Thursday, 14 May 2009

Parks



Each park in Central London has got its own personality and it distinguishes itself for a particular reason. Regent's Park is pretty and contemplative-great for picnics. Green Park is the only one with no flowers (hence the name) and conveniently placed near the Queen.




Hyde Park is huge and good for concerts and festivals (I saw REM here), St. James has got the ducks and the squirrels that tourists love and it looks from a scene of Alice in Wonderland in the cold winter sun. When the sun comes out every park in London seems to come alive and fulfil its own destiny as one of the hearts of this city. It is easy to spend whole Sundays getting pissed with friends in the summer, as I also did when my mother came to visit in April.

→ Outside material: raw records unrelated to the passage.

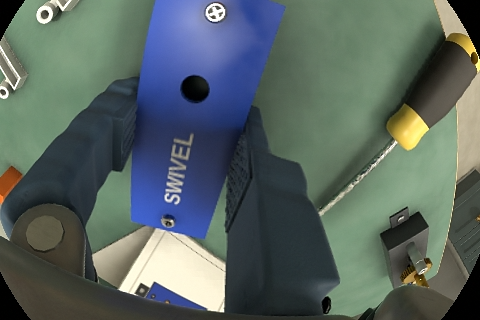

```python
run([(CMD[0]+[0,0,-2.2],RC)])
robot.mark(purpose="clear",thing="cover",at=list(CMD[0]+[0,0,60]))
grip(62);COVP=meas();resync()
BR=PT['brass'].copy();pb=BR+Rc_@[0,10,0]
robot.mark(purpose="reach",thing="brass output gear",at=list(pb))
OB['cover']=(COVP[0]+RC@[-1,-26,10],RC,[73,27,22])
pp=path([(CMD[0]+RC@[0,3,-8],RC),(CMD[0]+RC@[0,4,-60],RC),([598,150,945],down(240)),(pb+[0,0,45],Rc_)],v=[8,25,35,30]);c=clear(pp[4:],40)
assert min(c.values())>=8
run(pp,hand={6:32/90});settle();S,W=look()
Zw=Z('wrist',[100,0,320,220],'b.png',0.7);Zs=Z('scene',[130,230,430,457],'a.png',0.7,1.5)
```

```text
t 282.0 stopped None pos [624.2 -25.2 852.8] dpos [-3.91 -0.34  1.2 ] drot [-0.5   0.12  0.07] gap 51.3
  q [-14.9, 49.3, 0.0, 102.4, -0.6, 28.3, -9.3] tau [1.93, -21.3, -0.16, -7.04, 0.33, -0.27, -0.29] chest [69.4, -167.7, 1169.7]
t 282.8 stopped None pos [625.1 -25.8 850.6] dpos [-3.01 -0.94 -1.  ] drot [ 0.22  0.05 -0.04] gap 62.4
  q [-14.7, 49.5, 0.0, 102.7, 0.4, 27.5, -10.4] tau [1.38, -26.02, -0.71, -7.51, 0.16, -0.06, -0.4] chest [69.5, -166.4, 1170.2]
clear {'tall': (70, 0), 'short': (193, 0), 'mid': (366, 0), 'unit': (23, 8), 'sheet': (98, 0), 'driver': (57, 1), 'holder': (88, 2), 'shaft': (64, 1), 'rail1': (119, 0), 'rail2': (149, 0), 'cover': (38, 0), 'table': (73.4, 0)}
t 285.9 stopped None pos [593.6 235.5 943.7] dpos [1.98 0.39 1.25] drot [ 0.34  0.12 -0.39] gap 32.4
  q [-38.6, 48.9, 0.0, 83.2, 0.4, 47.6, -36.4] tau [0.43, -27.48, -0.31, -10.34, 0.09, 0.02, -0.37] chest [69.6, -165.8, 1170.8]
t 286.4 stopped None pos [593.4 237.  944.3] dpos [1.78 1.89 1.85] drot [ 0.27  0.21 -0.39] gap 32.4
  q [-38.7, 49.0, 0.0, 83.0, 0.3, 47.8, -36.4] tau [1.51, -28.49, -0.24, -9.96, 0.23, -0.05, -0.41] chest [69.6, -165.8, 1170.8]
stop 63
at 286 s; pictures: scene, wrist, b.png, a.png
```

During my time here the parks have played an important role in the way I have lived London, as I am sure many Londoner would say. Hyde Park was the park around which I'd run all the time whilst preparing for the marathon in 2005, or where I had my 24th birthday picnic during the scorching 2004 summer (we all ended up red and dehydrated, and that was the day when my friend Appy met his future wife), or where I used to have lunch in between classes when I was a student.
Regent's park is the park where I sometimes go to get away from it all, or to jog in the beginning of spring nights. Green Park is the park where I rarely go but where I am celebrating my 29th birthday this year (!), or that I use to cut across the areas of the city that surround it. No more to say about parks.















Saturday, 9 May 2009

Trains

There is something completely liberating about jumping on a train, unless it's a bloody commuter's train in which case there is something very brain damaging about trying to jump on a train. Trains are arguably the best way to see a country and the same applies to England. London is full of train stations: Paddington, Kings Cross, St. Pancras, Marylebone, Waterloo, London Bridge, Marylebone, Farrington and so many more, the starting point of myriads of invisible lines that connect this city to the rest of England.



During my time here I have taken many train journeys. These were the Midlands trains that took me back and forth from Nottingham during my first job at Capital One, the Eurostars that took me to Paris for a volleyball tournament or for a weekend ending at L'Unsolite, the Heathrow Expresses, the Gatwick Expresses, the Stansted Expresses, that took me towards my travels, for fun, for work, for desperation. These were the trains that took me to Stoke on Trent on improbable business journeys, that took me to Cornwall for a wedding with my past, to Bristol, to Brighton to visit friends.





RELOCATION TIP

Trains in England are incredibly expensive and if you buy a ticket on the day of travel you will end up paying a fortune.

Trains can be booked online on http://www.thetrainline.com/

If you are a Londoner and would like to add/ammend this tip for the Londoner wannabes, please leave a comment.
















Monday, 4 May 2009

The Silence of London










One thing that always intrigues me of London is its silence. The Silence of London is almost a miracle, an extraordinary event one would not expect, which takes place when you are walking down a busy road and magically you find yourself alone, or when you wait for the next tube to find the train empty. It might happen whilst you walk through Regents Park near the rose gardens, or the little alleys between South Kensington and Knightsbridge where I used to work as a barman when I was a student, or the streets of Marylebone. It does not really matter where and how it happens. In those instants the city appears for what it really is: a timeless masterpiece that has been here before the chaos of Oxford Street, before my drunken nights in Soho (would you believe it?) and that it will be here after me, and millions of people after me have come and gone having done their time here. This blog is about my time here, and the 365 days leading to my departure.